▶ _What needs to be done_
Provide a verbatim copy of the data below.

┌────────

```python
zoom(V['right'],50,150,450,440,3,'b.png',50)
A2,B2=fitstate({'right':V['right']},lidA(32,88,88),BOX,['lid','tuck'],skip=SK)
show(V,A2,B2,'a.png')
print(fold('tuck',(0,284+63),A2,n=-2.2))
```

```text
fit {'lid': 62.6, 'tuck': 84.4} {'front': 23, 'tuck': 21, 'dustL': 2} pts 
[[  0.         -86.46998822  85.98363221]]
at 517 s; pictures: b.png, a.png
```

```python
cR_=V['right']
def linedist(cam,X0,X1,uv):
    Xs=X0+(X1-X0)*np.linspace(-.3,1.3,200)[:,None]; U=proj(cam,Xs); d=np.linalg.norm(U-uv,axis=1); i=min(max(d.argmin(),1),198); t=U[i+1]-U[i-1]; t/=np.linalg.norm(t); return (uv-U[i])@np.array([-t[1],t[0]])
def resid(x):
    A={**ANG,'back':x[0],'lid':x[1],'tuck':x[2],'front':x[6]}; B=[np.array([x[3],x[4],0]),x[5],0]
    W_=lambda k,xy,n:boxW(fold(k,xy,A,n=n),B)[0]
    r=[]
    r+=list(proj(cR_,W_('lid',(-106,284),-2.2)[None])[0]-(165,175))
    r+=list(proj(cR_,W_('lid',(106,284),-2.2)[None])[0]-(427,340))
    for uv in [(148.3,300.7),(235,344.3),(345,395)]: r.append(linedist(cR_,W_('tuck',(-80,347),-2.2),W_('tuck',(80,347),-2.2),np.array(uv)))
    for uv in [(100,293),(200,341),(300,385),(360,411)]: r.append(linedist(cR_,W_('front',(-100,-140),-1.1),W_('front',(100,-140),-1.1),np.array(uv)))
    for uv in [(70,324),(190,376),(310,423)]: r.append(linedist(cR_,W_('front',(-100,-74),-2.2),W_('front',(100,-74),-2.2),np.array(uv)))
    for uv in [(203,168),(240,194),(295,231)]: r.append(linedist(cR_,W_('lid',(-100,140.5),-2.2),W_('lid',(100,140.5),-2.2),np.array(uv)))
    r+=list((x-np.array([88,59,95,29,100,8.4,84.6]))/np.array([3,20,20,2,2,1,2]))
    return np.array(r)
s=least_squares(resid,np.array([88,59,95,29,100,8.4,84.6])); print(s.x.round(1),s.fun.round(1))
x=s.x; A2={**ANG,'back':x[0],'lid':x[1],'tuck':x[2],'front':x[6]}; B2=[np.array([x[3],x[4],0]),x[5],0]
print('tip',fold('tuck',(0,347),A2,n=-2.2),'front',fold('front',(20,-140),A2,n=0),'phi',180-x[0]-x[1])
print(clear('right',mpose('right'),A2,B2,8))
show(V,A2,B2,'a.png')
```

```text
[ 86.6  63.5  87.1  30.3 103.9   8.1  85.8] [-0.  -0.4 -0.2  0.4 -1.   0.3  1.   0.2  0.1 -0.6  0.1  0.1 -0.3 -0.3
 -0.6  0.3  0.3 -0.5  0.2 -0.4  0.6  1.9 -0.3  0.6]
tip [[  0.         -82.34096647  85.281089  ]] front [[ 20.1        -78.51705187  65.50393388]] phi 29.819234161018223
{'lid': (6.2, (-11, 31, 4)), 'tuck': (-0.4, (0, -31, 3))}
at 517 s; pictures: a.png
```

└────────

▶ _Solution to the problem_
```python
zoom(V['right'],50,150,450,440,3,'b.png',50)
A2,B2=fitstate({'right':V['right']},lidA(32,88,88),BOX,['lid','tuck'],skip=SK)
show(V,A2,B2,'a.png')
print(fold('tuck',(0,284+63),A2,n=-2.2))
```

```text
fit {'lid': 62.6, 'tuck': 84.4} {'front': 23, 'tuck': 21, 'dustL': 2} pts 
[[  0.         -86.46998822  85.98363221]]
at 517 s; pictures: b.png, a.png
```

```python
cR_=V['right']
def linedist(cam,X0,X1,uv):
    Xs=X0+(X1-X0)*np.linspace(-.3,1.3,200)[:,None]; U=proj(cam,Xs); d=np.linalg.norm(U-uv,axis=1); i=min(max(d.argmin(),1),198); t=U[i+1]-U[i-1]; t/=np.linalg.norm(t); return (uv-U[i])@np.array([-t[1],t[0]])
def resid(x):
    A={**ANG,'back':x[0],'lid':x[1],'tuck':x[2],'front':x[6]}; B=[np.array([x[3],x[4],0]),x[5],0]
    W_=lambda k,xy,n:boxW(fold(k,xy,A,n=n),B)[0]
    r=[]
    r+=list(proj(cR_,W_('lid',(-106,284),-2.2)[None])[0]-(165,175))
    r+=list(proj(cR_,W_('lid',(106,284),-2.2)[None])[0]-(427,340))
    for uv in [(148.3,300.7),(235,344.3),(345,395)]: r.append(linedist(cR_,W_('tuck',(-80,347),-2.2),W_('tuck',(80,347),-2.2),np.array(uv)))
    for uv in [(100,293),(200,341),(300,385),(360,411)]: r.append(linedist(cR_,W_('front',(-100,-140),-1.1),W_('front',(100,-140),-1.1),np.array(uv)))
    for uv in [(70,324),(190,376),(310,423)]: r.append(linedist(cR_,W_('front',(-100,-74),-2.2),W_('front',(100,-74),-2.2),np.array(uv)))
    for uv in [(203,168),(240,194),(295,231)]: r.append(linedist(cR_,W_('lid',(-100,140.5),-2.2),W_('lid',(100,140.5),-2.2),np.array(uv)))
    r+=list((x-np.array([88,59,95,29,100,8.4,84.6]))/np.array([3,20,20,2,2,1,2]))
    return np.array(r)
s=least_squares(resid,np.array([88,59,95,29,100,8.4,84.6])); print(s.x.round(1),s.fun.round(1))
x=s.x; A2={**ANG,'back':x[0],'lid':x[1],'tuck':x[2],'front':x[6]}; B2=[np.array([x[3],x[4],0]),x[5],0]
print('tip',fold('tuck',(0,347),A2,n=-2.2),'front',fold('front',(20,-140),A2,n=0),'phi',180-x[0]-x[1])
print(clear('right',mpose('right'),A2,B2,8))
show(V,A2,B2,'a.png')
```

```text
[ 86.6  63.5  87.1  30.3 103.9   8.1  85.8] [-0.  -0.4 -0.2  0.4 -1.   0.3  1.   0.2  0.1 -0.6  0.1  0.1 -0.3 -0.3
 -0.6  0.3  0.3 -0.5  0.2 -0.4  0.6  1.9 -0.3  0.6]
tip [[  0.         -82.34096647  85.281089  ]] front [[ 20.1        -78.51705187  65.50393388]] phi 29.819234161018223
{'lid': (6.2, (-11, 31, 4)), 'tuck': (-0.4, (0, -31, 3))}
at 517 s; pictures: a.png
```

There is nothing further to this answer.